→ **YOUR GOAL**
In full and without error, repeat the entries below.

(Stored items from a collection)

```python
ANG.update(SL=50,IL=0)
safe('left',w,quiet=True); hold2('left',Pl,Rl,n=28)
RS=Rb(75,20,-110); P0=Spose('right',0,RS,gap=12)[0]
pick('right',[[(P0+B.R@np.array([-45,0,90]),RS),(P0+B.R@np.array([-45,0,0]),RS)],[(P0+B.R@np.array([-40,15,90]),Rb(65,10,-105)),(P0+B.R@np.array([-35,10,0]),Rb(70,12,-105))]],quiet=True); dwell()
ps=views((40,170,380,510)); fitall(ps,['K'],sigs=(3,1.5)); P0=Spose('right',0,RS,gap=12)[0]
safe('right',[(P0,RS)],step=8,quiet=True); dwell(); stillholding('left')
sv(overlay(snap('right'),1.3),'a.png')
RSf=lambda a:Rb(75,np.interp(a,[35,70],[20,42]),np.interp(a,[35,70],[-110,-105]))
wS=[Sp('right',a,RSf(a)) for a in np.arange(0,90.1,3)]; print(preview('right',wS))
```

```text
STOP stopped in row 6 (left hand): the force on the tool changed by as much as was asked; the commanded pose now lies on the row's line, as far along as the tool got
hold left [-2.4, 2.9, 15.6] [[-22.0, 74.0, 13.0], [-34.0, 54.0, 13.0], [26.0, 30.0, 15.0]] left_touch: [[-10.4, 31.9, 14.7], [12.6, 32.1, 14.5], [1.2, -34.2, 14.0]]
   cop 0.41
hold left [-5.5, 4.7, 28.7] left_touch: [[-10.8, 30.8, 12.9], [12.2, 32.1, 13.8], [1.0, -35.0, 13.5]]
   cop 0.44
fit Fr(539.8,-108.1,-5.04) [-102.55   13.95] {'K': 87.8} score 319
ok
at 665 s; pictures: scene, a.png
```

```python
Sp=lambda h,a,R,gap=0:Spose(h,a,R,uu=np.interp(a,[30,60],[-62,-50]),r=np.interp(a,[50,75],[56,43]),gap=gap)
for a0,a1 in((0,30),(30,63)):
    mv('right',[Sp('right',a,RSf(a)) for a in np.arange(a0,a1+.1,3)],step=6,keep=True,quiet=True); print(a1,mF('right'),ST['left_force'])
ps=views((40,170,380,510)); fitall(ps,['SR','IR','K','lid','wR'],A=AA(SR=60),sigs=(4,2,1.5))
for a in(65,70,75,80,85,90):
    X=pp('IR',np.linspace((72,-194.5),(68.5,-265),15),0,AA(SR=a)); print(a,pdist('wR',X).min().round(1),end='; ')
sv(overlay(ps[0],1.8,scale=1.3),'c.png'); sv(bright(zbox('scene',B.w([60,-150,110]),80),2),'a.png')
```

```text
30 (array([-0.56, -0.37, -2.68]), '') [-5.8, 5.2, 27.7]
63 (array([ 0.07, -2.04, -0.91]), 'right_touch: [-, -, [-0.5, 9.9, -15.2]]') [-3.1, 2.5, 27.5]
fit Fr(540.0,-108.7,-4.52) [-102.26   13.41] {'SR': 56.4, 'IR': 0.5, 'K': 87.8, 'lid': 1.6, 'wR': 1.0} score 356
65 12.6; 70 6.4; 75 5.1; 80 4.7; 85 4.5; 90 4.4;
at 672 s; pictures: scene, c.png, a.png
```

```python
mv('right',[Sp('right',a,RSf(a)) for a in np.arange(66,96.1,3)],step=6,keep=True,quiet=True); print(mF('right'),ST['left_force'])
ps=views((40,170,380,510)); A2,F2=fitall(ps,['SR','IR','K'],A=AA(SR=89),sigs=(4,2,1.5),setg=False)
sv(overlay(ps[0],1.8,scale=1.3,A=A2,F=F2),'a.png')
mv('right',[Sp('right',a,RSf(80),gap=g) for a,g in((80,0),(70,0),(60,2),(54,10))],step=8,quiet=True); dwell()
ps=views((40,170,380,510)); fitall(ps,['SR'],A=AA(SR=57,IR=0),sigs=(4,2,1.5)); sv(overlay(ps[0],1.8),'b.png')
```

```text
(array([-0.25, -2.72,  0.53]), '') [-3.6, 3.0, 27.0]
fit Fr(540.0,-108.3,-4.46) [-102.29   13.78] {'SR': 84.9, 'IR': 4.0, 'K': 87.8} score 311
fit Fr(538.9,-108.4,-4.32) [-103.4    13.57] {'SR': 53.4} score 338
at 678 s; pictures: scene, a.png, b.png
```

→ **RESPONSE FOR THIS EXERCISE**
```python
ANG.update(SL=50,IL=0)
safe('left',w,quiet=True); hold2('left',Pl,Rl,n=28)
RS=Rb(75,20,-110); P0=Spose('right',0,RS,gap=12)[0]
pick('right',[[(P0+B.R@np.array([-45,0,90]),RS),(P0+B.R@np.array([-45,0,0]),RS)],[(P0+B.R@np.array([-40,15,90]),Rb(65,10,-105)),(P0+B.R@np.array([-35,10,0]),Rb(70,12,-105))]],quiet=True); dwell()
ps=views((40,170,380,510)); fitall(ps,['K'],sigs=(3,1.5)); P0=Spose('right',0,RS,gap=12)[0]
safe('right',[(P0,RS)],step=8,quiet=True); dwell(); stillholding('left')
sv(overlay(snap('right'),1.3),'a.png')
RSf=lambda a:Rb(75,np.interp(a,[35,70],[20,42]),np.interp(a,[35,70],[-110,-105]))
wS=[Sp('right',a,RSf(a)) for a in np.arange(0,90.1,3)]; print(preview('right',wS))
```

```text
STOP stopped in row 6 (left hand): the force on the tool changed by as much as was asked; the commanded pose now lies on the row's line, as far along as the tool got
hold left [-2.4, 2.9, 15.6] [[-22.0, 74.0, 13.0], [-34.0, 54.0, 13.0], [26.0, 30.0, 15.0]] left_touch: [[-10.4, 31.9, 14.7], [12.6, 32.1, 14.5], [1.2, -34.2, 14.0]]
   cop 0.41
hold left [-5.5, 4.7, 28.7] left_touch: [[-10.8, 30.8, 12.9], [12.2, 32.1, 13.8], [1.0, -35.0, 13.5]]
   cop 0.44
fit Fr(539.8,-108.1,-5.04) [-102.55   13.95] {'K': 87.8} score 319
ok
at 665 s; pictures: scene, a.png
```

```python
Sp=lambda h,a,R,gap=0:Spose(h,a,R,uu=np.interp(a,[30,60],[-62,-50]),r=np.interp(a,[50,75],[56,43]),gap=gap)
for a0,a1 in((0,30),(30,63)):
    mv('right',[Sp('right',a,RSf(a)) for a in np.arange(a0,a1+.1,3)],step=6,keep=True,quiet=True); print(a1,mF('right'),ST['left_force'])
ps=views((40,170,380,510)); fitall(ps,['SR','IR','K','lid','wR'],A=AA(SR=60),sigs=(4,2,1.5))
for a in(65,70,75,80,85,90):
    X=pp('IR',np.linspace((72,-194.5),(68.5,-265),15),0,AA(SR=a)); print(a,pdist('wR',X).min().round(1),end='; ')
sv(overlay(ps[0],1.8,scale=1.3),'c.png'); sv(bright(zbox('scene',B.w([60,-150,110]),80),2),'a.png')
```

```text
30 (array([-0.56, -0.37, -2.68]), '') [-5.8, 5.2, 27.7]
63 (array([ 0.07, -2.04, -0.91]), 'right_touch: [-, -, [-0.5, 9.9, -15.2]]') [-3.1, 2.5, 27.5]
fit Fr(540.0,-108.7,-4.52) [-102.26   13.41] {'SR': 56.4, 'IR': 0.5, 'K': 87.8, 'lid': 1.6, 'wR': 1.0} score 356
65 12.6; 70 6.4; 75 5.1; 80 4.7; 85 4.5; 90 4.4;
at 672 s; pictures: scene, c.png, a.png
```

```python
mv('right',[Sp('right',a,RSf(a)) for a in np.arange(66,96.1,3)],step=6,keep=True,quiet=True); print(mF('right'),ST['left_force'])
ps=views((40,170,380,510)); A2,F2=fitall(ps,['SR','IR','K'],A=AA(SR=89),sigs=(4,2,1.5),setg=False)
sv(overlay(ps[0],1.8,scale=1.3,A=A2,F=F2),'a.png')
mv('right',[Sp('right',a,RSf(80),gap=g) for a,g in((80,0),(70,0),(60,2),(54,10))],step=8,quiet=True); dwell()
ps=views((40,170,380,510)); fitall(ps,['SR'],A=AA(SR=57,IR=0),sigs=(4,2,1.5)); sv(overlay(ps[0],1.8),'b.png')
```

```text
(array([-0.25, -2.72,  0.53]), '') [-3.6, 3.0, 27.0]
fit Fr(540.0,-108.3,-4.46) [-102.29   13.78] {'SR': 84.9, 'IR': 4.0, 'K': 87.8} score 311
fit Fr(538.9,-108.4,-4.32) [-103.4    13.57] {'SR': 53.4} score 338
at 678 s; pictures: scene, a.png, b.png
```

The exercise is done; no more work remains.